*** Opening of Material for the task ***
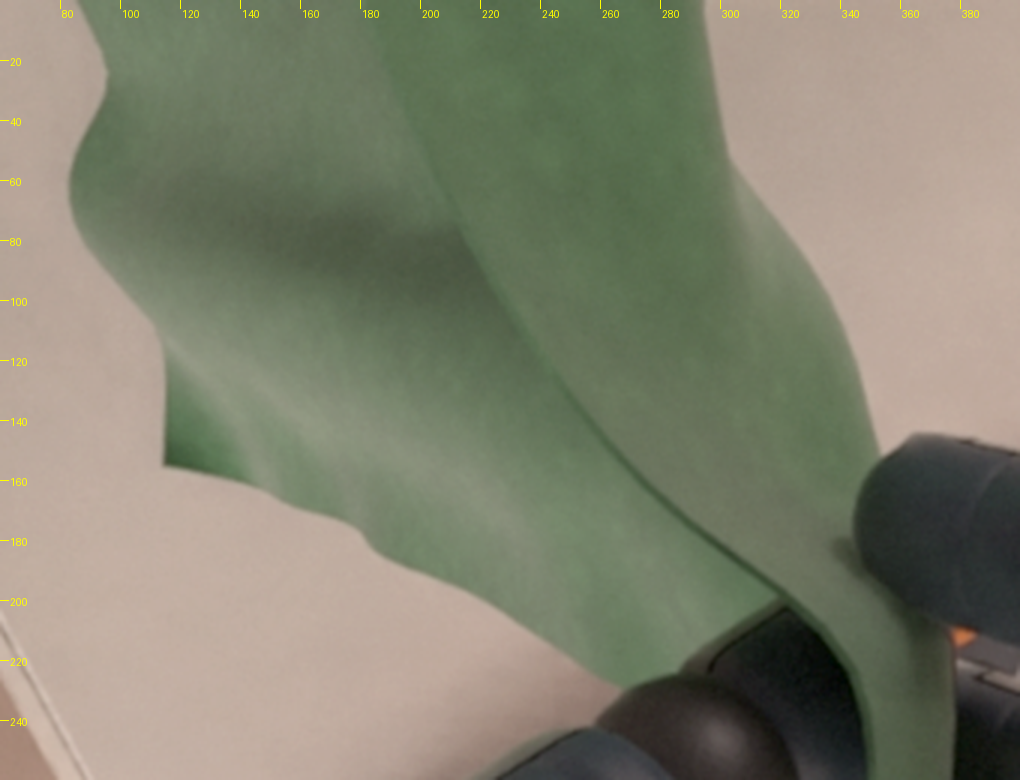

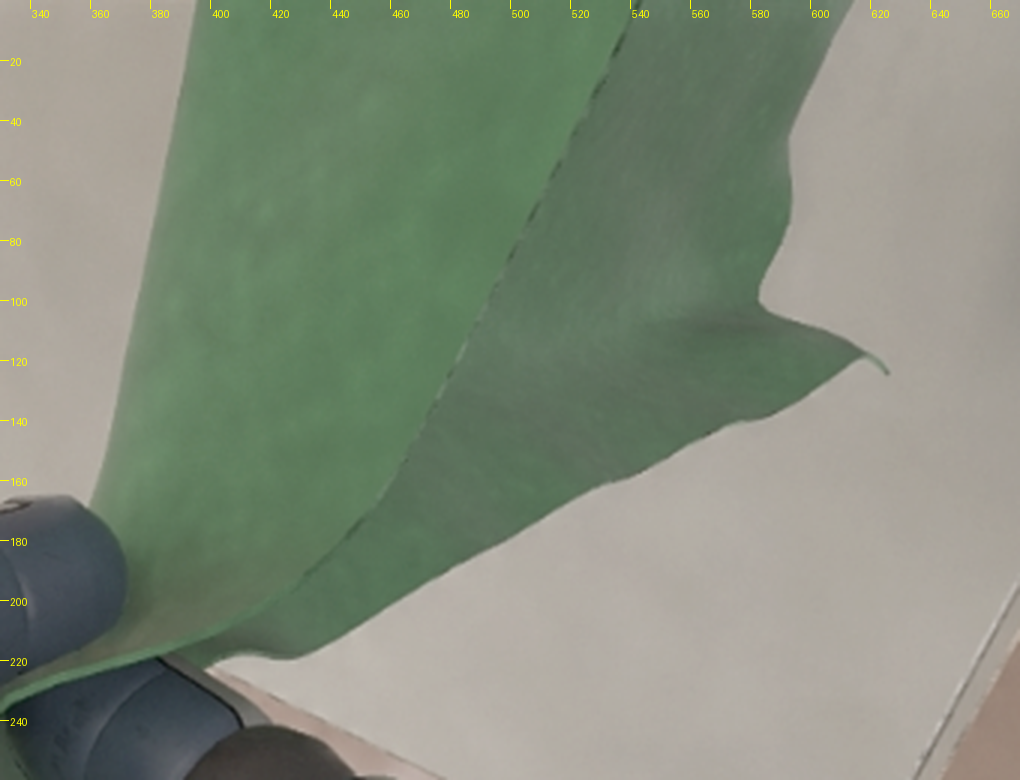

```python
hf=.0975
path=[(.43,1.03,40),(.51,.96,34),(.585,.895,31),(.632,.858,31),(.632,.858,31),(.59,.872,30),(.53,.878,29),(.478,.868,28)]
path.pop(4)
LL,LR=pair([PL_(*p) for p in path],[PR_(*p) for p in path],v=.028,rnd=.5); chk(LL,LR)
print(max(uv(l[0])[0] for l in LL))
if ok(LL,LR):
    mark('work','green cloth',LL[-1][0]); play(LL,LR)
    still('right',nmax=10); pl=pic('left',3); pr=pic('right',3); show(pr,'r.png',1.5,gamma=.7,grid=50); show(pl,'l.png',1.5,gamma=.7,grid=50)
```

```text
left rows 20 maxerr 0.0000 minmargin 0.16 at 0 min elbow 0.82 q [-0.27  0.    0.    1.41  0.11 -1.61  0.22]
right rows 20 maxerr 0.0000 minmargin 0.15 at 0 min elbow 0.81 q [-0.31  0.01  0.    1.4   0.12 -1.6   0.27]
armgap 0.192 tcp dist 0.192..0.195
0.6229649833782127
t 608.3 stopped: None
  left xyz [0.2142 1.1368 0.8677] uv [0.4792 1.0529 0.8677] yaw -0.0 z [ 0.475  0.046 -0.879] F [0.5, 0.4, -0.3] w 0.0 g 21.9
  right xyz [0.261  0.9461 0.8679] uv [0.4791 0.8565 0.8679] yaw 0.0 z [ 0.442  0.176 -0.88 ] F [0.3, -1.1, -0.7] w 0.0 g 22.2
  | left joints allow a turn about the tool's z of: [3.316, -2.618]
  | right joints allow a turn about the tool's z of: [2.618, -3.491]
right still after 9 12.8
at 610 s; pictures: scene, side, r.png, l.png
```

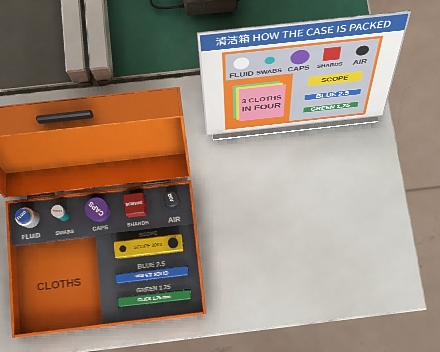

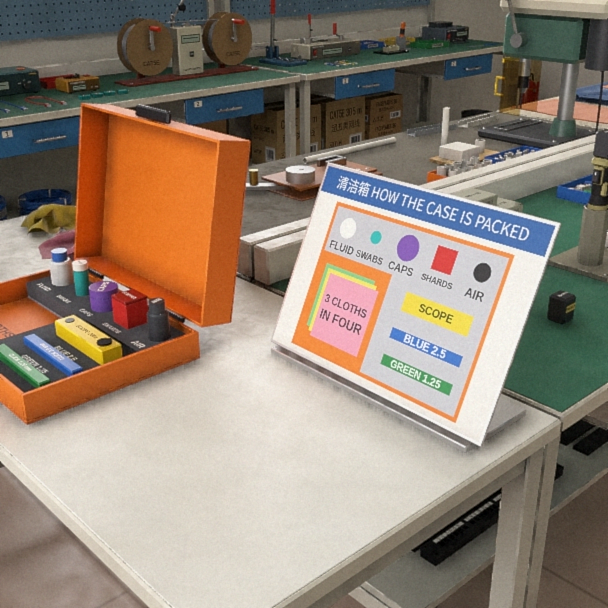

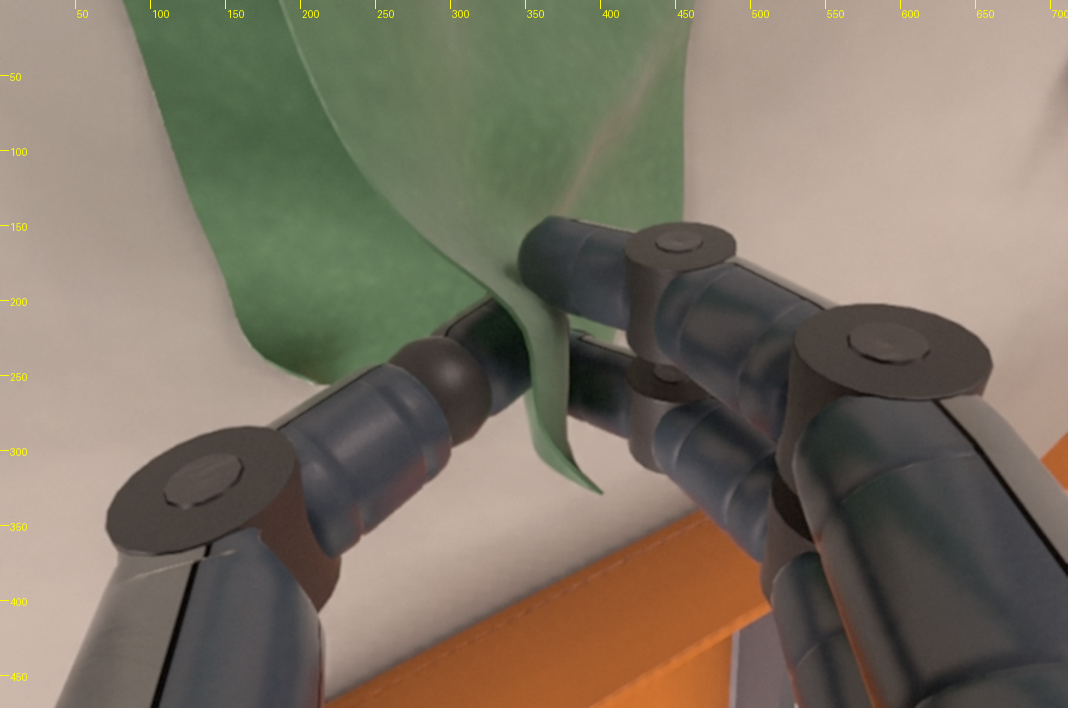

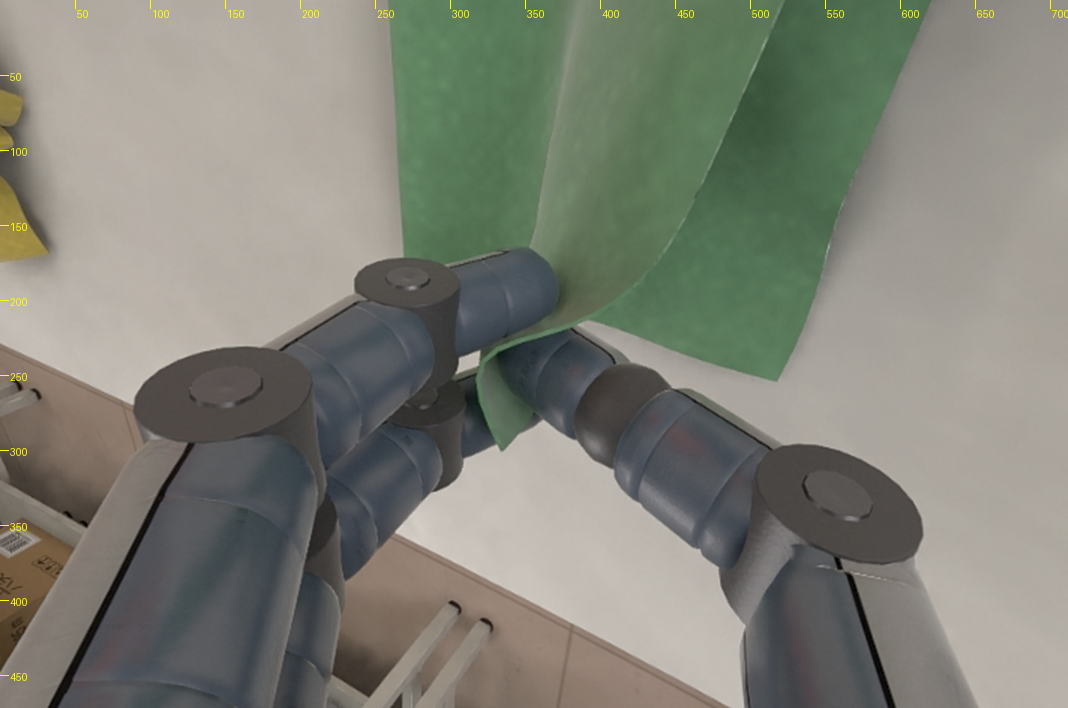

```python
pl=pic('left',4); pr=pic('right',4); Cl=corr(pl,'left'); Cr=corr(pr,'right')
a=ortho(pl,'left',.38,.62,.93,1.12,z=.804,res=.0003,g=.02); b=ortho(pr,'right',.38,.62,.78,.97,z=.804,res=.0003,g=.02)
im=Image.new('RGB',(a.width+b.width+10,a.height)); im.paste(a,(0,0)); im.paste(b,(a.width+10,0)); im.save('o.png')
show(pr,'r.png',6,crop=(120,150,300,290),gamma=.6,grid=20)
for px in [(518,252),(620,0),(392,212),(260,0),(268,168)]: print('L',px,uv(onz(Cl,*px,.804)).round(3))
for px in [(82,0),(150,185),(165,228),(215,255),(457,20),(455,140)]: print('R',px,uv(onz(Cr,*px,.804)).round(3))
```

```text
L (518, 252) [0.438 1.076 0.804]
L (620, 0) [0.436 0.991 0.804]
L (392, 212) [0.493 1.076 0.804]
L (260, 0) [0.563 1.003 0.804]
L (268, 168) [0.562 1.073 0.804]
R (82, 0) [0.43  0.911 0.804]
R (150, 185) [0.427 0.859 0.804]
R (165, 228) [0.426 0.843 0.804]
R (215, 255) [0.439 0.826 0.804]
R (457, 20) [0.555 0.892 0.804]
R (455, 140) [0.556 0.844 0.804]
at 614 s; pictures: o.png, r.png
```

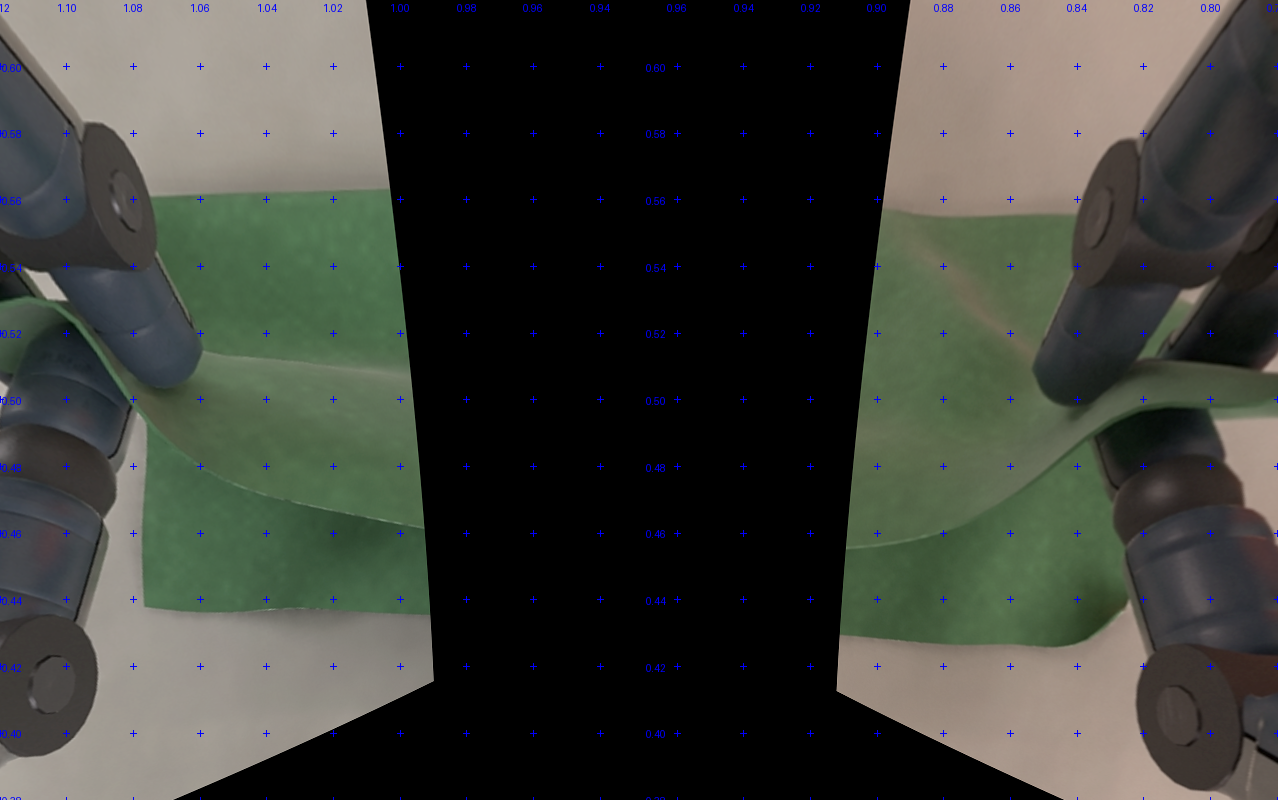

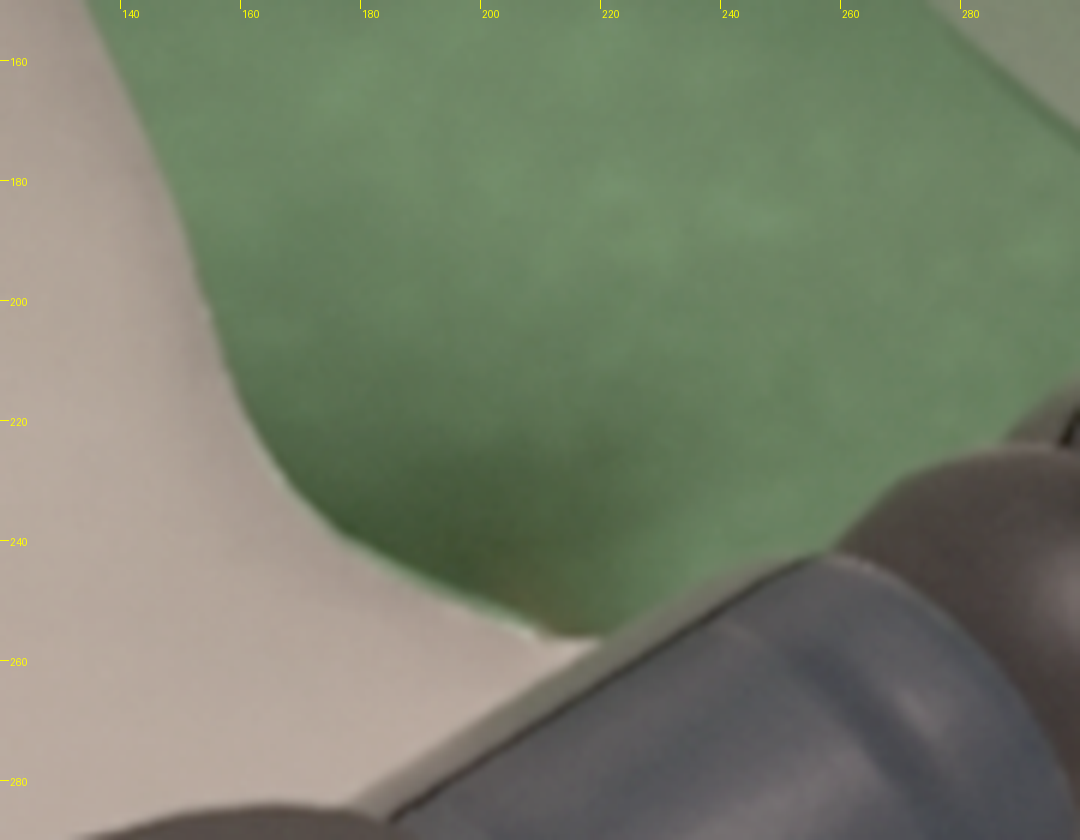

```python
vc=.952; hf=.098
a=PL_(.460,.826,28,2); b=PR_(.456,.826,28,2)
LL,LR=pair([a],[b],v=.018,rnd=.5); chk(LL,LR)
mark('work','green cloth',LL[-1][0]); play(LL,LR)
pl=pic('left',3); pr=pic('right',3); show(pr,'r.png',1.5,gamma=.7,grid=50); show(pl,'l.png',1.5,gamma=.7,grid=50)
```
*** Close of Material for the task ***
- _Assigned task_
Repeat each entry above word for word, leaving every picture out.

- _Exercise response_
```python
hf=.0975
path=[(.43,1.03,40),(.51,.96,34),(.585,.895,31),(.632,.858,31),(.632,.858,31),(.59,.872,30),(.53,.878,29),(.478,.868,28)]
path.pop(4)
LL,LR=pair([PL_(*p) for p in path],[PR_(*p) for p in path],v=.028,rnd=.5); chk(LL,LR)
print(max(uv(l[0])[0] for l in LL))
if ok(LL,LR):
    mark('work','green cloth',LL[-1][0]); play(LL,LR)
    still('right',nmax=10); pl=pic('left',3); pr=pic('right',3); show(pr,'r.png',1.5,gamma=.7,grid=50); show(pl,'l.png',1.5,gamma=.7,grid=50)
```

```text
left rows 20 maxerr 0.0000 minmargin 0.16 at 0 min elbow 0.82 q [-0.27  0.    0.    1.41  0.11 -1.61  0.22]
right rows 20 maxerr 0.0000 minmargin 0.15 at 0 min elbow 0.81 q [-0.31  0.01  0.    1.4   0.12 -1.6   0.27]
armgap 0.192 tcp dist 0.192..0.195
0.6229649833782127
t 608.3 stopped: None
  left xyz [0.2142 1.1368 0.8677] uv [0.4792 1.0529 0.8677] yaw -0.0 z [ 0.475  0.046 -0.879] F [0.5, 0.4, -0.3] w 0.0 g 21.9
  right xyz [0.261  0.9461 0.8679] uv [0.4791 0.8565 0.8679] yaw 0.0 z [ 0.442  0.176 -0.88 ] F [0.3, -1.1, -0.7] w 0.0 g 22.2
  | left joints allow a turn about the tool's z of: [3.316, -2.618]
  | right joints allow a turn about the tool's z of: [2.618, -3.491]
right still after 9 12.8
at 610 s; pictures: scene, side, r.png, l.png
```





```python
pl=pic('left',4); pr=pic('right',4); Cl=corr(pl,'left'); Cr=corr(pr,'right')
a=ortho(pl,'left',.38,.62,.93,1.12,z=.804,res=.0003,g=.02); b=ortho(pr,'right',.38,.62,.78,.97,z=.804,res=.0003,g=.02)
im=Image.new('RGB',(a.width+b.width+10,a.height)); im.paste(a,(0,0)); im.paste(b,(a.width+10,0)); im.save('o.png')
show(pr,'r.png',6,crop=(120,150,300,290),gamma=.6,grid=20)
for px in [(518,252),(620,0),(392,212),(260,0),(268,168)]: print('L',px,uv(onz(Cl,*px,.804)).round(3))
for px in [(82,0),(150,185),(165,228),(215,255),(457,20),(455,140)]: print('R',px,uv(onz(Cr,*px,.804)).round(3))
```

```text
L (518, 252) [0.438 1.076 0.804]
L (620, 0) [0.436 0.991 0.804]
L (392, 212) [0.493 1.076 0.804]
L (260, 0) [0.563 1.003 0.804]
L (268, 168) [0.562 1.073 0.804]
R (82, 0) [0.43  0.911 0.804]
R (150, 185) [0.427 0.859 0.804]
R (165, 228) [0.426 0.843 0.804]
R (215, 255) [0.439 0.826 0.804]
R (457, 20) [0.555 0.892 0.804]
R (455, 140) [0.556 0.844 0.804]
at 614 s; pictures: o.png, r.png
```



```python
vc=.952; hf=.098
a=PL_(.460,.826,28,2); b=PR_(.456,.826,28,2)
LL,LR=pair([a],[b],v=.018,rnd=.5); chk(LL,LR)
mark('work','green cloth',LL[-1][0]); play(LL,LR)
pl=pic('left',3); pr=pic('right',3); show(pr,'r.png',1.5,gamma=.7,grid=50); show(pl,'l.png',1.5,gamma=.7,grid=50)
```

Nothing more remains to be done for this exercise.